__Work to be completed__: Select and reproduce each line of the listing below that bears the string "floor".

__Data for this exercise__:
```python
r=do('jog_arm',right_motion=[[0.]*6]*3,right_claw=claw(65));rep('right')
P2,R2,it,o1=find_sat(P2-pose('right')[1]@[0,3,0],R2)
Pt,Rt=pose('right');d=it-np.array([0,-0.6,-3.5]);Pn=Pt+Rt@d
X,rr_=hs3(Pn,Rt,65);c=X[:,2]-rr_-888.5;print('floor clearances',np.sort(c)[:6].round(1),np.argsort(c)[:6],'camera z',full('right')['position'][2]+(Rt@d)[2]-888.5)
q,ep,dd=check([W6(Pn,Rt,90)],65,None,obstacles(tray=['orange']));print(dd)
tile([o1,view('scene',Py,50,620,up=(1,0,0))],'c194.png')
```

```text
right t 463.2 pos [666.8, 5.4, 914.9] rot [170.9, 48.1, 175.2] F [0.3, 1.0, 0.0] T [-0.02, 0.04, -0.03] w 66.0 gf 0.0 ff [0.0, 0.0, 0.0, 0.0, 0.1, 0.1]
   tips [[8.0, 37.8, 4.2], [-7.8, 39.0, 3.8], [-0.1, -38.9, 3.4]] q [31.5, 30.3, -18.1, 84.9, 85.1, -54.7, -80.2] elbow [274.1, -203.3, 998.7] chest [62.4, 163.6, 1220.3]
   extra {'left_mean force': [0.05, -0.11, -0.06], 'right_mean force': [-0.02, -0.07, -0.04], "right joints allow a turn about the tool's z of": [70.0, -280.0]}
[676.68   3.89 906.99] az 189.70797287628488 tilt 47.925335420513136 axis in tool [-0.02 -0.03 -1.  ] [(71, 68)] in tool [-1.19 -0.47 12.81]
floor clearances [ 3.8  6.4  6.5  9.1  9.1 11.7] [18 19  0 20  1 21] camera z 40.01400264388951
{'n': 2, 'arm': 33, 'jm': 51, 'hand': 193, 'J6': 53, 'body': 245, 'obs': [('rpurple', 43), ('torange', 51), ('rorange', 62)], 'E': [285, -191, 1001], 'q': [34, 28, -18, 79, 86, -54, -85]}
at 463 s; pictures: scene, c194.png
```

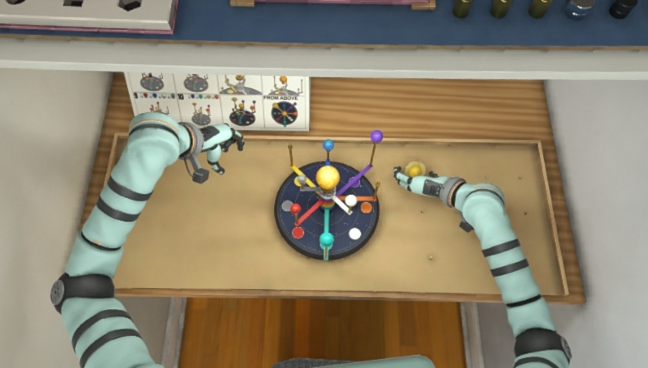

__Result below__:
X,rr_=hs3(Pn,Rt,65);c=X[:,2]-rr_-888.5;print('floor clearances',np.sort(c)[:6].round(1),np.argsort(c)[:6],'camera z',full('right')['position'][2]+(Rt@d)[2]-888.5)
floor clearances [ 3.8  6.4  6.5  9.1  9.1 11.7] [18 19  0 20  1 21] camera z 40.01400264388951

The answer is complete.